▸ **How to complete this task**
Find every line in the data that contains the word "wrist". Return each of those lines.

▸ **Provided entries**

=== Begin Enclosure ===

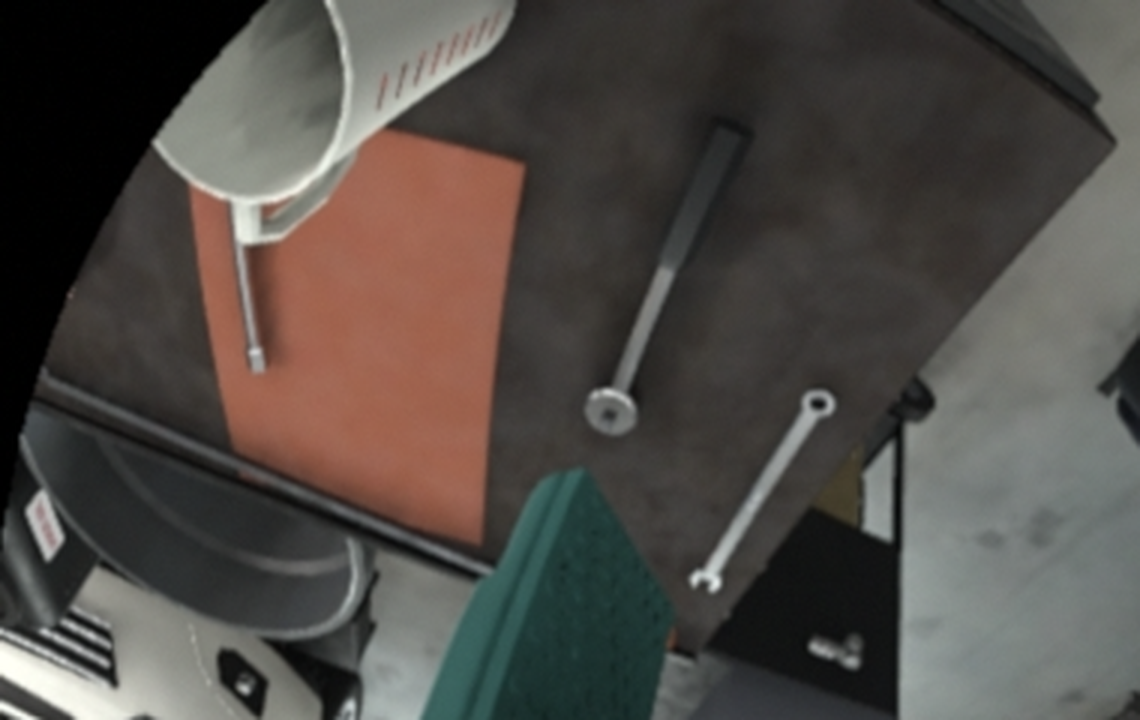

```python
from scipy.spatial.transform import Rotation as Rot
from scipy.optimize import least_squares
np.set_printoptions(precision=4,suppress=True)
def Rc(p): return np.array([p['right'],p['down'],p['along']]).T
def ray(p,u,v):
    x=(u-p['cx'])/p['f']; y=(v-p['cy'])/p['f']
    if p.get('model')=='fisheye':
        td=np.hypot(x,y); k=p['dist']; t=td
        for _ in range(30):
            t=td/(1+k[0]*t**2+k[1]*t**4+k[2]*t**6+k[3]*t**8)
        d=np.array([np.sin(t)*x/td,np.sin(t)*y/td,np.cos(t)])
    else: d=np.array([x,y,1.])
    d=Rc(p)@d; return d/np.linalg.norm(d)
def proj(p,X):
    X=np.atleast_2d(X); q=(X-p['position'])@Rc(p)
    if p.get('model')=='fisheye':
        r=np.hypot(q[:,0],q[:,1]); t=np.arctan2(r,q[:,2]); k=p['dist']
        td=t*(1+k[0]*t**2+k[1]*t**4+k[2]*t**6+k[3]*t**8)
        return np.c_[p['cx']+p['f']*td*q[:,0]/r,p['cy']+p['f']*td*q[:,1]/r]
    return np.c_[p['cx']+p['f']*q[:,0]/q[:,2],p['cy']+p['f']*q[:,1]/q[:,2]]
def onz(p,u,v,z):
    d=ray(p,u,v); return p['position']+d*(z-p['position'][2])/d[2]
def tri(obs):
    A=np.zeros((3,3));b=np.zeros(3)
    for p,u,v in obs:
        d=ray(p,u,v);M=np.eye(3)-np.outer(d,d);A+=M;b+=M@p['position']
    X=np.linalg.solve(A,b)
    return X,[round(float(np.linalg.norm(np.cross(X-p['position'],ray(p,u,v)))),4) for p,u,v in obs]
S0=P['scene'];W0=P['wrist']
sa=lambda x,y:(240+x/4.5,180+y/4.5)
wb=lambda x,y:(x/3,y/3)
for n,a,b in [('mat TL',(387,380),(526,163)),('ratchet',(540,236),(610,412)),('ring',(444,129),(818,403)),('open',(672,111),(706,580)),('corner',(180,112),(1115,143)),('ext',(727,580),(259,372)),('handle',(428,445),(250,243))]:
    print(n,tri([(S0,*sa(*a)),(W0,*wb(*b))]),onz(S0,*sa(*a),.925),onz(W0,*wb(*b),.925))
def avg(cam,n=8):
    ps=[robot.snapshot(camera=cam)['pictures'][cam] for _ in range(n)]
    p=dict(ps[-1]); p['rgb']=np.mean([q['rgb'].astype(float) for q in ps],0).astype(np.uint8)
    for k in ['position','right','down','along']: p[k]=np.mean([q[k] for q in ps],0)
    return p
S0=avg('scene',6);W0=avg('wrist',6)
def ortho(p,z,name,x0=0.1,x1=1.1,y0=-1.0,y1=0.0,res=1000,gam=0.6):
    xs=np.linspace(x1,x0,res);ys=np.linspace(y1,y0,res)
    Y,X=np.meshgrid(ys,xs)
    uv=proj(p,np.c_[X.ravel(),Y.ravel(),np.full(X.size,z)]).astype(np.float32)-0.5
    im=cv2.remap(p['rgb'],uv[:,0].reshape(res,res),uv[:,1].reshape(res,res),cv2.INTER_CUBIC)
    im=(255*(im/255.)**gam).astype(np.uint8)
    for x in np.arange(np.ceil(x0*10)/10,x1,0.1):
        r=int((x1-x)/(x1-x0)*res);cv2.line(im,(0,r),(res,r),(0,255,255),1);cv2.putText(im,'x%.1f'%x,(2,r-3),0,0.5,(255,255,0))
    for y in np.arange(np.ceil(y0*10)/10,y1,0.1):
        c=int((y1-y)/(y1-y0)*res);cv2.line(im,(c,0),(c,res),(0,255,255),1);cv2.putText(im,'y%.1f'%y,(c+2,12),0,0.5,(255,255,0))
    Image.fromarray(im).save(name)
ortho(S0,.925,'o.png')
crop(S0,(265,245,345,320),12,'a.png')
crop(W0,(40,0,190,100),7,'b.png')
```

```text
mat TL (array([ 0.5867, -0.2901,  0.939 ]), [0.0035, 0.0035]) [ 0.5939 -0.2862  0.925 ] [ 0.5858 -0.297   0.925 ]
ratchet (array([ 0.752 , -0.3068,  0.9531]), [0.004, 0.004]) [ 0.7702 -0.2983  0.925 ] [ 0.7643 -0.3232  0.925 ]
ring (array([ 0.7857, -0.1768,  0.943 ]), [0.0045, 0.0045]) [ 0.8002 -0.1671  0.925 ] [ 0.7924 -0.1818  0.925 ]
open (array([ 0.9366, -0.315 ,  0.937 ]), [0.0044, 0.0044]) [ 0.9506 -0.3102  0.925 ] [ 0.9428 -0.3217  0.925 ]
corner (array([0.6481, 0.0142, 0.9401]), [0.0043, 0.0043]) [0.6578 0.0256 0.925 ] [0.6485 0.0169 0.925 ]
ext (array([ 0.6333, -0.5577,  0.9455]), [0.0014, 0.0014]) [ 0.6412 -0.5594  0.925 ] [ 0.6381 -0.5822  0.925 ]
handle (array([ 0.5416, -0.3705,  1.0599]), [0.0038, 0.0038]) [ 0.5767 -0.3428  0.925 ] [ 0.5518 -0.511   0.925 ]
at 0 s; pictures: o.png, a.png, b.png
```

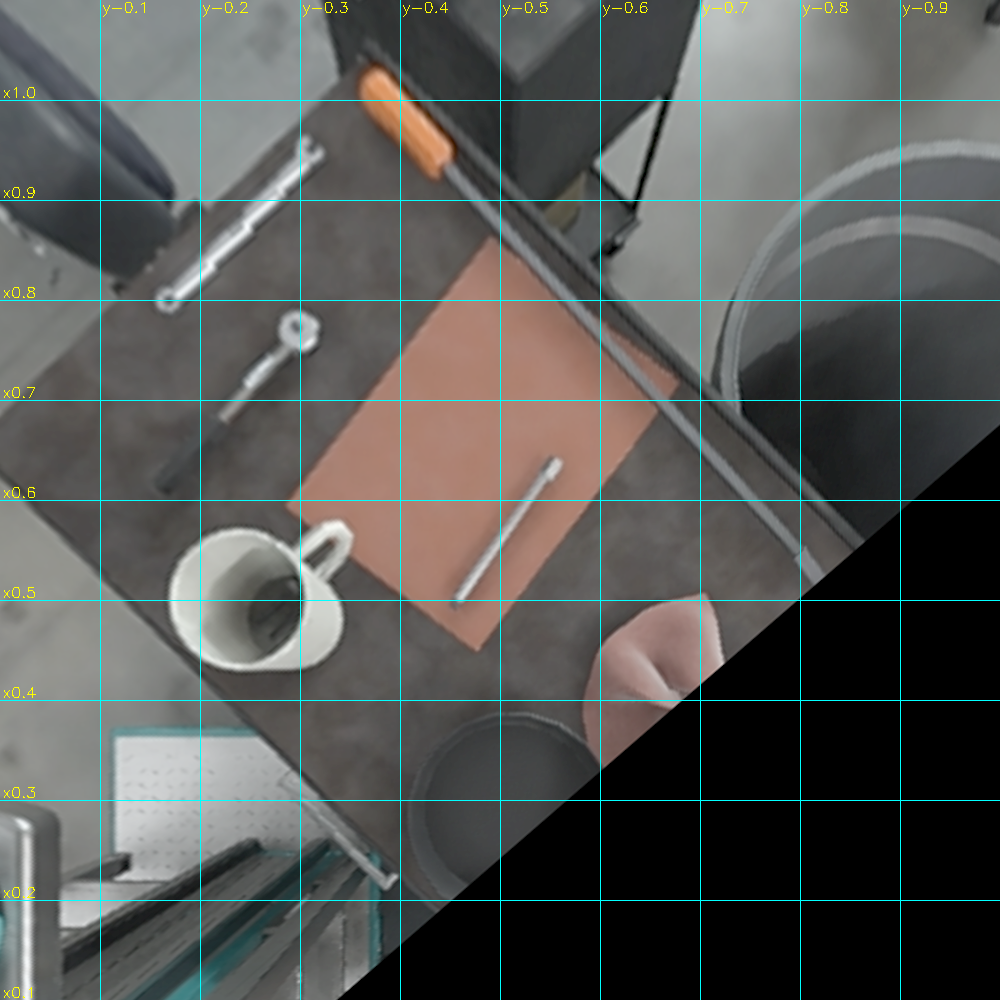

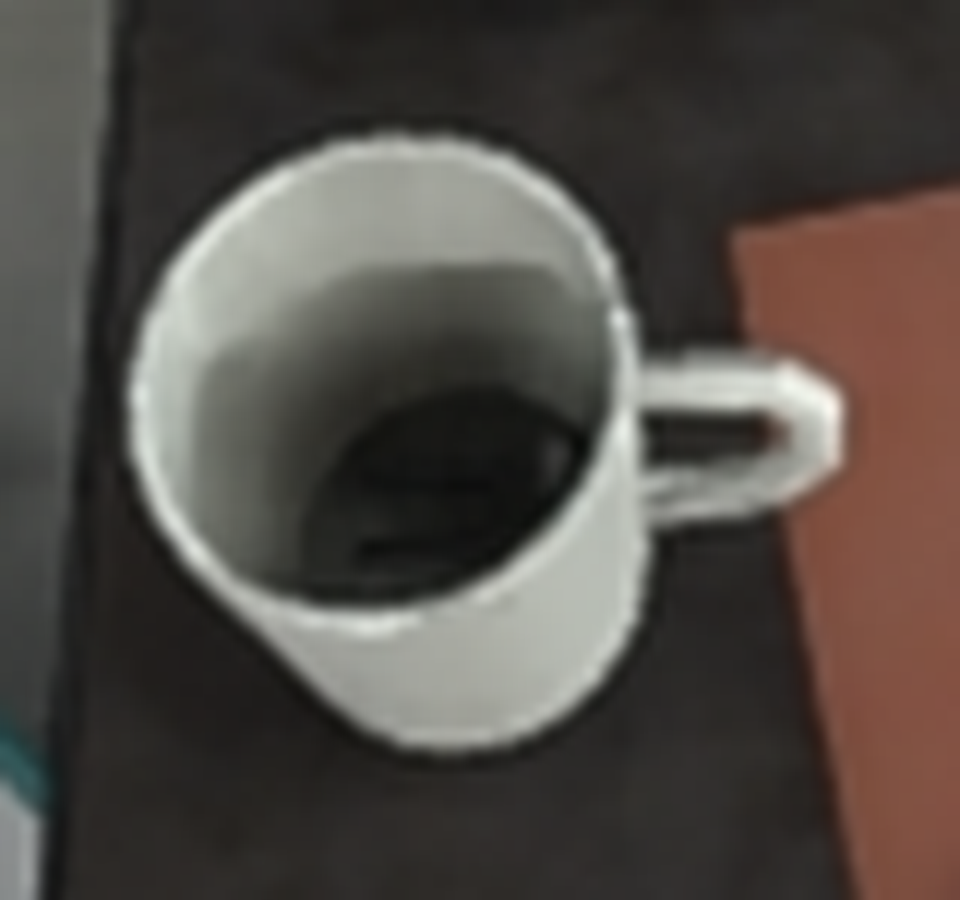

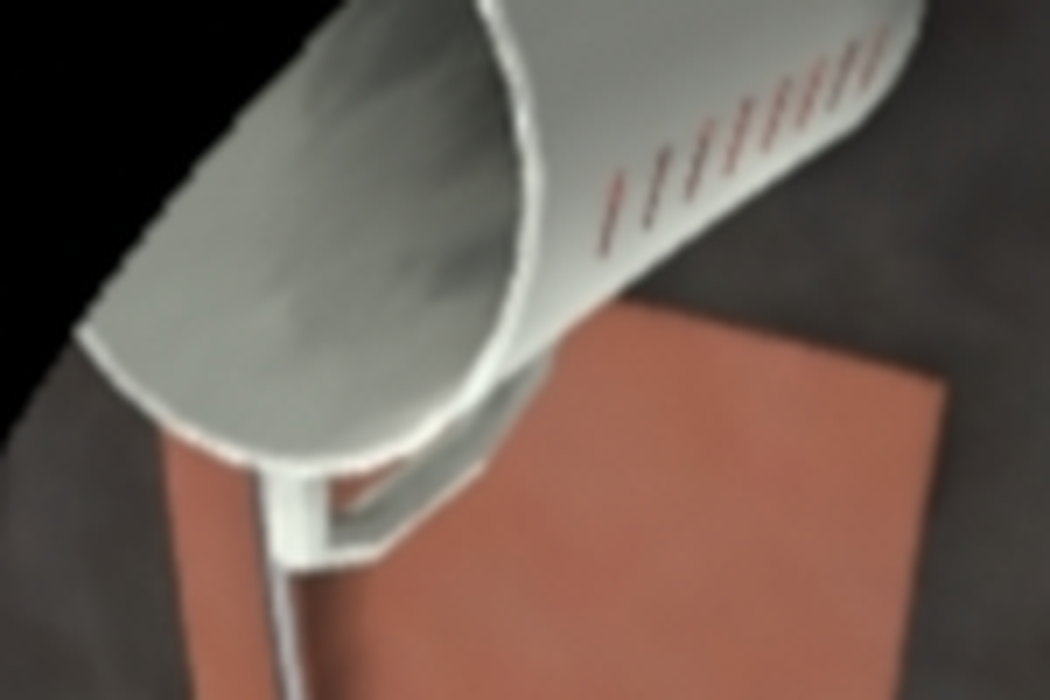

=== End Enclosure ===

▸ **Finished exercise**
S0=P['scene'];W0=P['wrist']
S0=avg('scene',6);W0=avg('wrist',6)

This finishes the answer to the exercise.